Natural Selection is a very misunderstood process. It is often termed "survival of the fittest." However, that isn't exactly accurate. It should be described as: "He/She who produces the most surviving offspring wins." Natural Selection--when it is functioning properly--is actual a system by which "good" genetics are passed on through reproduction to the later generations of a species at a higher rate than "poor" genetics. It does this by allowing the individual animals with the "best" genetics to 1) survive through reproductive age; and 2) produce the most surviving offspring.

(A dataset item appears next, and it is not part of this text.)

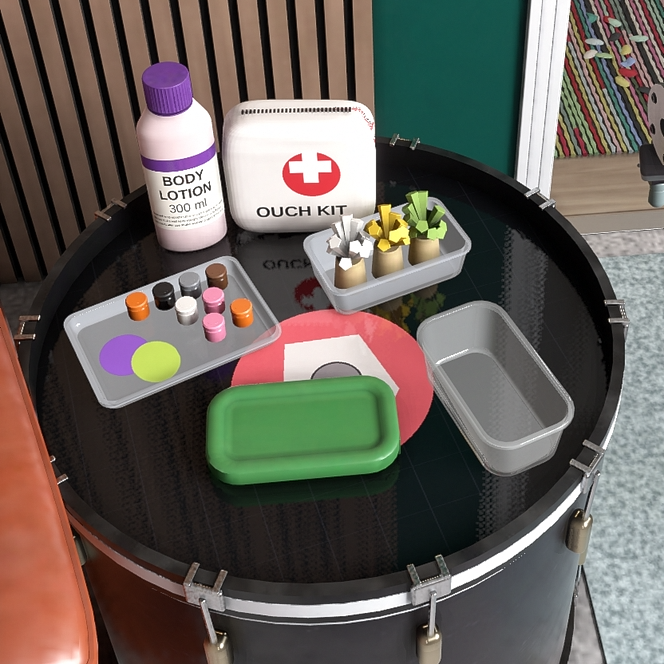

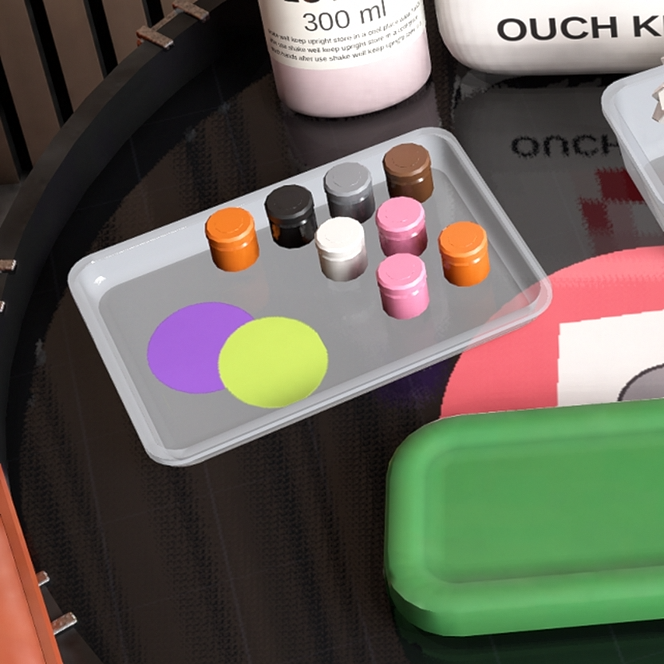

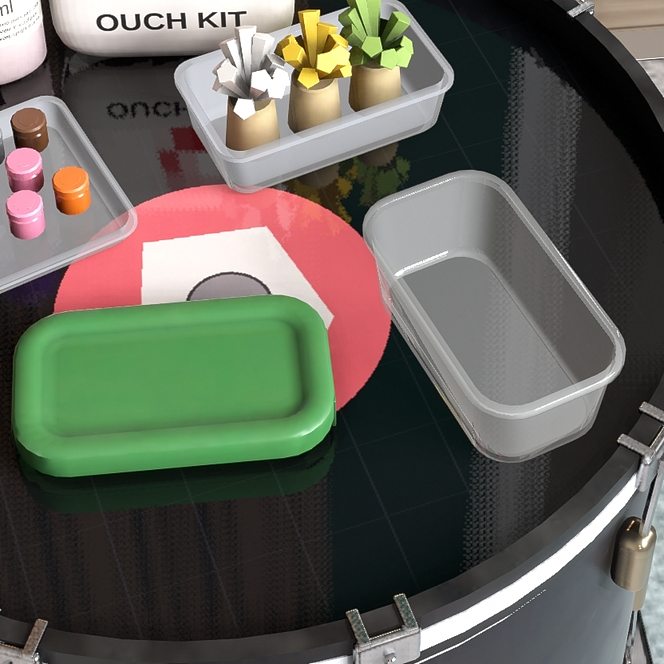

The process by which these occur is the dominance process. "Good" genetic traits will be linked to genetic traits for dominance. If an Antler Point Restriction is removing bucks who had mothers that were more dominant, then that Antler Point Restriction is removing exactly the bucks that Nature wants to favor through Natural Selection. This means that the Antler Point Restriction is working against Nature and it's Natural Selection process.